Монах не хотел ни взвешивать, ни рассуждать в пользу восставших, он сердито, непримиримо ворчал и сокрушался:
— Сообщают, Хин-кянь разрешил сохранить зимнее поселение шамана Болу. Ему приказали все растоптать, безжалостно уничтожить, шаман перенес туда часть прежнего капища, а генерал своевольничает. Видите ли, он дал слово на сдачу князя Фуняня в плен ответить миром! Что с нашими генералами, Тан-Уйгу?
Не имея возможности возражать без опасения, проникаясь невольным уважением к генералу Хин-кяню, и его человечности к пленным, Тан-Уйгу насуплено отмолчался.
Когда переправа несчастных завершилась, наследник потребовал посещения непосредственно лагеря, что Тан-Уйгу сделать было вовсе непросто, и он с еще большим страданием и смятением почувствовал, как ему будет трудно там, среди измученных соплеменников; выручил монах, предложив немного подождать и дождаться более важных пленников.

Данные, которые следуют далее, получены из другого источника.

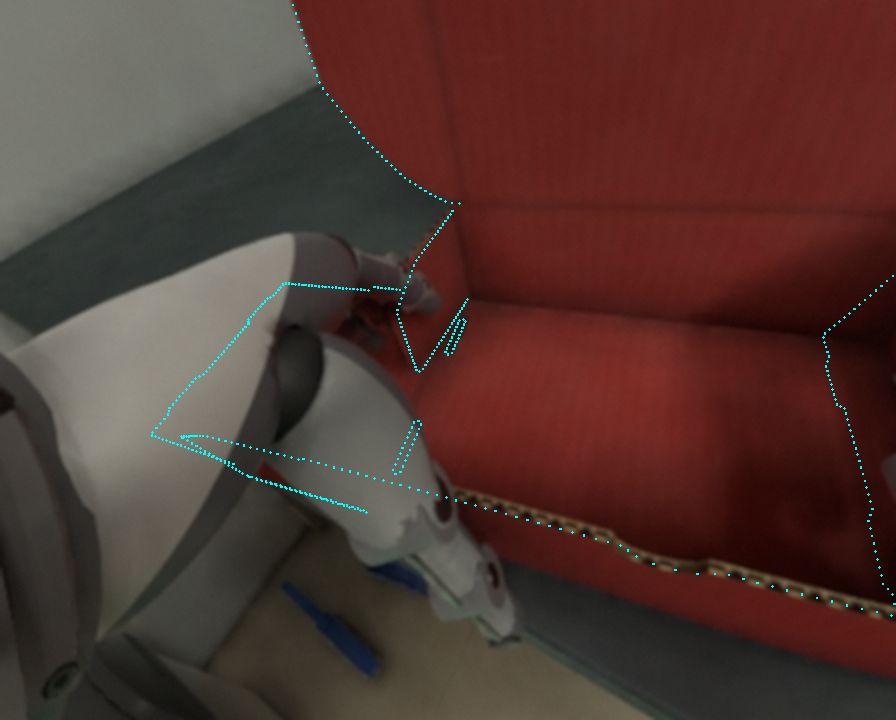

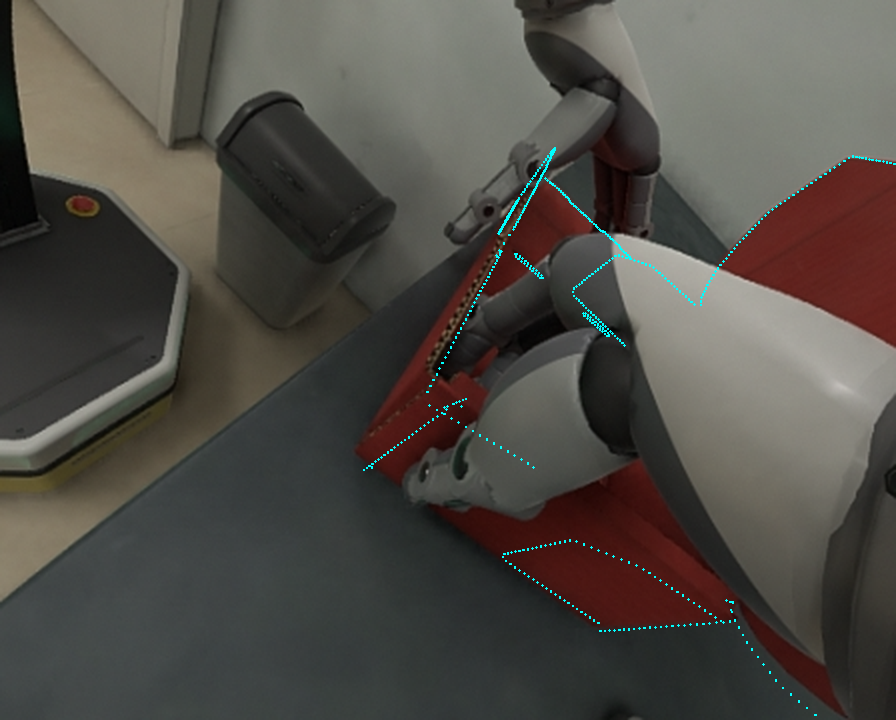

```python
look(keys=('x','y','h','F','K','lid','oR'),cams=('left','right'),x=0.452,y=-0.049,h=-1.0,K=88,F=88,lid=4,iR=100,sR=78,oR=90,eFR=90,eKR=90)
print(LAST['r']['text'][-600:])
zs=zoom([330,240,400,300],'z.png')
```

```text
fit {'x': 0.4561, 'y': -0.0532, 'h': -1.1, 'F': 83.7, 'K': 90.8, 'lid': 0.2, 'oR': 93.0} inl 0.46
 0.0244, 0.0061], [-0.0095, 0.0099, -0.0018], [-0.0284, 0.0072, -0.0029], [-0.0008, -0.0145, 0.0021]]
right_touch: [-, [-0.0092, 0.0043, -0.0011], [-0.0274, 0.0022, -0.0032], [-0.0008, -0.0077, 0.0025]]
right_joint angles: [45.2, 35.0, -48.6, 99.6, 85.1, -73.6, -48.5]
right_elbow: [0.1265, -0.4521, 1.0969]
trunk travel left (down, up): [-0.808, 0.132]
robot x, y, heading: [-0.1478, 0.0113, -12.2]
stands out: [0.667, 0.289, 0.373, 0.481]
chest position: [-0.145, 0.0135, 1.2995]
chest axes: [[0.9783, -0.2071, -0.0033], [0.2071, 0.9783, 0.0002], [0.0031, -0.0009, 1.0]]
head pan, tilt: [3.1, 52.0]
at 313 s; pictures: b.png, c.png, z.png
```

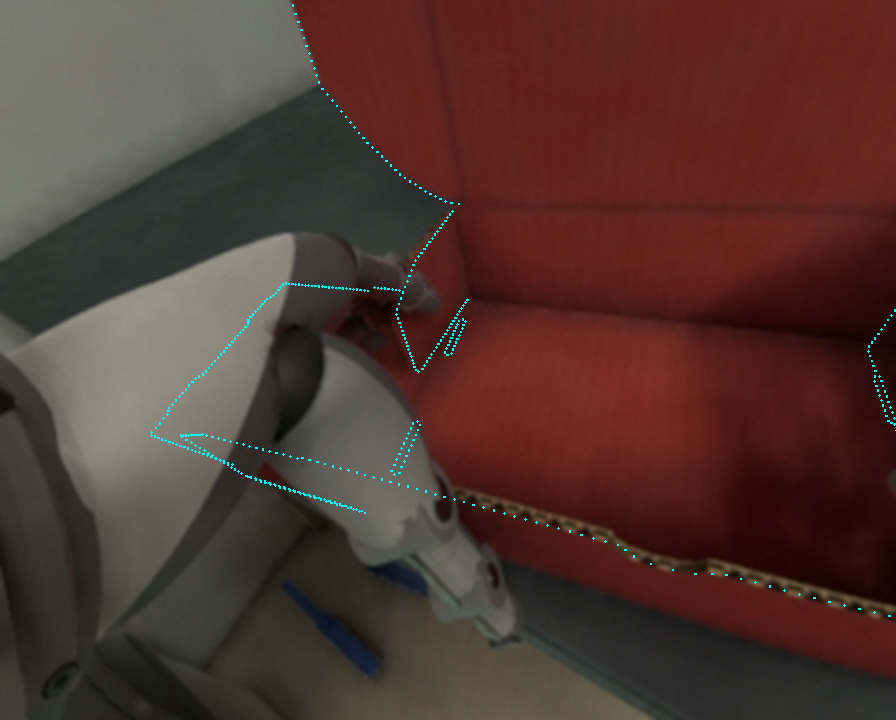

— На подходе другая колонна, принц! Ведут более знатных воинов, захваченных генералом Жинь-гунем в Ордосе, тогда и посмотришь, — настоял монах, намекая, скорее Тан-Уйгу, чем принцу, что в столице намечается грандиозное кровавое представление.
Но ужасное грандиозное и без того уже развернулось. По решениям судебного ведомства, военных инспекторов и цензоров-прокуроров на мосту через Вэй начались массовые казни, посмотреть которые съезжалась вся столичная знать. Это был будто бы какой-то ритуал, важная государственная необходимость одним — убивать и казнить, другим — наблюдать и упиваться. Работы у палачей хватало, но мало кто понимал, да и не думал об этом, кому нужна настолько дьявольская работа, совершавшаяся размеренно, с деловым рвением дровосеков.
Усердие добросовестного палача-убийцы! Восхищение и опьяняющая страсть праздных наблюдателей за действиями палача! Добросовестное прилежание чиновников, судей, приговаривающих новых и новых заговорщиков и возмутителей к обезглавливанию! Всё было дико, омерзительно, вызывало протест, хотя, свершалось и ранее, особенно не затрагивая и затронув настолько сильно тем, что несчитано и безжалостно убивали его соотечественников. Несчастных просто, бросали на плаху-чурбан, отсекали головы, отправляя отдельно возами в корзинах с верхом, как возят арбузы. Куцыми обезглавленными обрубками в рваных и вовсе не рваных одеждах, наполняли сотни и тысячи других телег и повозок, громыхающих встречными вереницами по каменистым улицам, работы хватало.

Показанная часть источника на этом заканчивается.